Из груди Рено со свистом вылетели слова, заставившие Еву побледнеть. Он без предупреждения столкнул ее с колен, так что она едва не упала. Ева быстро запахнула платье на груди и выпрямилась перед Рено, и ее гнев не уступал страсти, которую она только что пережила.
— Ты не имеешь права обзывать меня! — выкрикнула она дрожащим голосом.
— Черта с два не имею! Ты меня дразнила и…
— Дразнила! — перебила она Рено в бешенстве. — Может, это я срывала с тебя одежду, лезла тебе между ног и…
— Ты обволакивала меня, словно разлитый мед, — Рено перехватил инициативу.
— Я не… я не хотела, — запинаясь, произнесла Ева. — Я не знаю, что… что случилось.
— Зато я знаю, — резко сказал Рено. — Маленькая лгунья почувствовала себя на крючке своей же собственной дьявольской удочки.
— Я не та, за кого ты меня принимаешь!
— Ты продолжаешь это говорить, gata. А значит, ты продолжаешь утверждать, что ты лгунья. Ты хотела меня!
— Ты не понимаешь!
— Как бы не так!
Ева закрыла глаза и прижала пальцами разорванную ткань платья к телу с такой силой, что ей стало больно. В ней все болело, дрожало, ей хотелось разрыдаться.
— Почему мужчины хотят только одного от женщины? — спросила она в отчаянии.
— Если честно, я сам не знаю. В женщинах этого, пожалуй, нет.
— А я знаю! Мужчины хотят просто взять, что им нравится, и затем удалиться, не задумываясь о сделанном.
— А ты что — думаешь о браке?
Сарказм Рено был как удар кнута.
Ева открыла было рот, но не могла выговорить ни слова. Боль пронизала ее при мысли о том, что Рено прав. Она хотела, чтобы он любил ее и стремился создать семью. Но она была слишком разумной, чтобы говорить о любви громиле с ружьем, чье обнаженное возбужденное тело поблескивало сейчас в лунном свете.
— Я хочу, чтобы мужчина был внимательным ко мне и проявлял обо мне заботу, — проговорила наконец Ева.
— Я так и думал, — сказал Рено. — Свое удобство превыше всего!
— Я не это имела в виду.
— Чушь собачья!
— Я имела в виду, что меня должны любить, — сказала она горячо, — а не содержать, как дорожную проститутку.

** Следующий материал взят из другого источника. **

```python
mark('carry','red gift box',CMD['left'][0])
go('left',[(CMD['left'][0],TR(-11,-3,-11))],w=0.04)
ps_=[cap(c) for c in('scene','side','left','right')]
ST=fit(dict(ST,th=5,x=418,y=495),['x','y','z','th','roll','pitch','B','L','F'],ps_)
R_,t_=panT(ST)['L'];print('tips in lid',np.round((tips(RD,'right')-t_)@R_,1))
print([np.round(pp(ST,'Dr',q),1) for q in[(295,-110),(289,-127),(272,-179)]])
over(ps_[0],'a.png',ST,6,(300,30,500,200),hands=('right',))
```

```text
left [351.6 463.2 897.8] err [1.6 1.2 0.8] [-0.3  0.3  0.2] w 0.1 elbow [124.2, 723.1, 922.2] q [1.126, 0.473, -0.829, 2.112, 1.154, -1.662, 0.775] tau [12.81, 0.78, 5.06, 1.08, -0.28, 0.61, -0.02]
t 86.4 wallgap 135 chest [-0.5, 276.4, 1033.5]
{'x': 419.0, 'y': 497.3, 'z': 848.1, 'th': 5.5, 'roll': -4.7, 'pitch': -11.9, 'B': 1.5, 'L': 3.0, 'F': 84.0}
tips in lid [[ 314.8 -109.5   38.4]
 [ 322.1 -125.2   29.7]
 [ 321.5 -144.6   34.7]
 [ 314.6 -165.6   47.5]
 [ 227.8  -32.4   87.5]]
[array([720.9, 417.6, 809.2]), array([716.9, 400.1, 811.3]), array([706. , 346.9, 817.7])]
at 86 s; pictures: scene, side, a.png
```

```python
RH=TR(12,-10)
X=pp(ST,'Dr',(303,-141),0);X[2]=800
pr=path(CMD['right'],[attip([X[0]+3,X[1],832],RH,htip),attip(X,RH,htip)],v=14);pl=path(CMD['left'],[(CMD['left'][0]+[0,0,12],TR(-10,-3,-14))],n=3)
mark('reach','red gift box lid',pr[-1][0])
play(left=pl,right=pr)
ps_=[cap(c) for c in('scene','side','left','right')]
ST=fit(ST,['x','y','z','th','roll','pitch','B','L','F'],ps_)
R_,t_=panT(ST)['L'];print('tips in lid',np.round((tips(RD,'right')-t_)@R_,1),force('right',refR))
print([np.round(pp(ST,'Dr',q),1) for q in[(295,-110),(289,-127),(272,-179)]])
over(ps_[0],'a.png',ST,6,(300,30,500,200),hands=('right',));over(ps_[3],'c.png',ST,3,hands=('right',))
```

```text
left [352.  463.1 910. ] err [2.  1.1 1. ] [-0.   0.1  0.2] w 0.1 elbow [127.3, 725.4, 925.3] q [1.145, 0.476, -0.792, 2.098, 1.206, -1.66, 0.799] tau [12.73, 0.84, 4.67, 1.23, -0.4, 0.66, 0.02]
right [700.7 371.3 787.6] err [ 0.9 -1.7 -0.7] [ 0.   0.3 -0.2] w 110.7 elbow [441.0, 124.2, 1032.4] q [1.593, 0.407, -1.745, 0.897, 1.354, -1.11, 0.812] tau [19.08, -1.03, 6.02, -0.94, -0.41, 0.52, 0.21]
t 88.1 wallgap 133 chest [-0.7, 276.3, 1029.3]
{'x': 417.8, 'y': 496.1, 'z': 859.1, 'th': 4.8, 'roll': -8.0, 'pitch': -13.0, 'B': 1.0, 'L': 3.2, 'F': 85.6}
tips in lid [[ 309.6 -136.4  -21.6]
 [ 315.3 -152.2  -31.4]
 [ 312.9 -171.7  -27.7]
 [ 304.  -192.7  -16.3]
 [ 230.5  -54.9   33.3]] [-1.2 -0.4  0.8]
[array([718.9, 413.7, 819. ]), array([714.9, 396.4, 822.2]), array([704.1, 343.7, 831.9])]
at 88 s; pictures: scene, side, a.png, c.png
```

Ева поспешно отошла, увидев, что Рено встал и начал быстро и зло застегивать брюки. Он не переставал чертыхаться в свой адрес и в адрес девушки из салуна, которая довела его до такого сумасшествия, до которого не доводила никакая другая женщина.
— Как бы крепко ты меня ни держала, — прохрипел Рено свирепо, — ты не заставишь меня надеть удавку брака.
Он нагнулся, подхватил шестизарядный револьвер и проверил заряд. Его слова и звучали как выстрел — холодно, резко, безжалостно.
— Женщины продают себя мужьям так же, как проститутки продают свое тело на час. Женщины никогда не отдаются просто из любви к мужчине, если он ничего не пообещал им, кроме чувства.
— Так было у Виллоу и Калеба? — напрямик спросила Ева.
— Они представляют собой исключение, которое подтверждает Золотое Правило Рено.
Он резким движением зачехлил револьвер и посмотрел на нее. Взгляд его был настолько суров, что Ева невольно вздрогнула.
— Какое правило? — поинтересовалась она, наверняка зная, что ответ будет ей неприятен.
Она оказалась права.
— Нельзя положиться на женщин, — изрек Рено, — но можно положиться на золото.
На востоке едва забрезжила заря, когда Рено и Ева двинулись в путь. В течение всего утра Рено изучал то окружающий ландшафт, то журнал. Он не сказал Еве и двух слов после того, как изложил ей свое Золотое Правило.
К полудню Еве стали несколько надоедать односторонние беседы с мышастой. Не более удовлетворял ее и разговор с обоими Длинногривыми. Они лишь слегка шевелили ушами, когда Ева обращалась к ним.
— Такие же упрямые, как он, — сказала Ева четко.
Если Рено и слышал (а она была в этом уверена), то не счел нужным даже бросить взгляд в ее сторону. Он продолжал смотреть сперва в один, затем в другой журнал, положив их на бедро и пытаясь что-то найти.
— Помощь нужна? — спросила наконец Ева.
Рено покачал головой, не прерывая занятия.
Еще минут пятнадцать прошло в таком же молчании, после чего Рено остановился и довольно долго смотрел в бинокль то назад, то вперед. Затем он сложил бинокль и пришпорил Любимицу.